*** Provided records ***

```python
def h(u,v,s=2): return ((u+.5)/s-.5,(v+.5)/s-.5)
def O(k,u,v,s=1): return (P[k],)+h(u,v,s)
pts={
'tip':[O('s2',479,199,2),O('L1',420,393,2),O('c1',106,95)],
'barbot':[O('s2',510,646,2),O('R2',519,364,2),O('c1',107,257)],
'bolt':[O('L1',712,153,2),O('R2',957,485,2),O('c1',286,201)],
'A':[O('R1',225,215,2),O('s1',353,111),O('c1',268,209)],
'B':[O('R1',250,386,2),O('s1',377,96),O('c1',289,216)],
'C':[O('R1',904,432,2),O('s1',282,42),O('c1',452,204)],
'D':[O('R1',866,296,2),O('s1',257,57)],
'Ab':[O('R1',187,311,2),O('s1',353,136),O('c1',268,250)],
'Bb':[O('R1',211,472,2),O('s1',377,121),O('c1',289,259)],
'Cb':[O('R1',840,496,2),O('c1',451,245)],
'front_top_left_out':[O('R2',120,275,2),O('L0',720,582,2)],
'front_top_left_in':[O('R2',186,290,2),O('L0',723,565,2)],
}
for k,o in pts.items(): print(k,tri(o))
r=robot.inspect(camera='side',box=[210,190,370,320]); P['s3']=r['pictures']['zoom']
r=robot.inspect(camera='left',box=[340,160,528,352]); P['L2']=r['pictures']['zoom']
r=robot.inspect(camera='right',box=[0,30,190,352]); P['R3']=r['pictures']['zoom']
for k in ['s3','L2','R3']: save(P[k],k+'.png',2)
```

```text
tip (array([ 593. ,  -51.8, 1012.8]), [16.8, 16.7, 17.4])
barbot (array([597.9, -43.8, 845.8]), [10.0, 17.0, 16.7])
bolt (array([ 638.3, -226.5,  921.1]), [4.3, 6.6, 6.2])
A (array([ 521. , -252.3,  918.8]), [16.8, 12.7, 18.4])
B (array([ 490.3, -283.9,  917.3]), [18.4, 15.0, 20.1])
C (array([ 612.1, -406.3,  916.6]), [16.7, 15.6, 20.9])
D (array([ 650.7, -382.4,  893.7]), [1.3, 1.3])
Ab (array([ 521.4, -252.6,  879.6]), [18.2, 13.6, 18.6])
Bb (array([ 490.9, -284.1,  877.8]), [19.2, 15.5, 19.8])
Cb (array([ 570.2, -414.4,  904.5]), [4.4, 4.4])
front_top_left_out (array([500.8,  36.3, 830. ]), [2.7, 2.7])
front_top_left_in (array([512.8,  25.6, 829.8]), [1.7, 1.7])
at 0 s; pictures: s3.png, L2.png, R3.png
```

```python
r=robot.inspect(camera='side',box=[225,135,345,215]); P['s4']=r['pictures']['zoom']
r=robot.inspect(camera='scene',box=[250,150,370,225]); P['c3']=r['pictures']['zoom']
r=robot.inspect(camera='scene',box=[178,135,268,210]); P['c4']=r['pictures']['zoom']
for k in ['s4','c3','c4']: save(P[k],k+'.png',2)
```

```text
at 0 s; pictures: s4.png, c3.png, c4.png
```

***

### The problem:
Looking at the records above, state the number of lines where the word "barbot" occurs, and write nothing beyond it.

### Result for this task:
2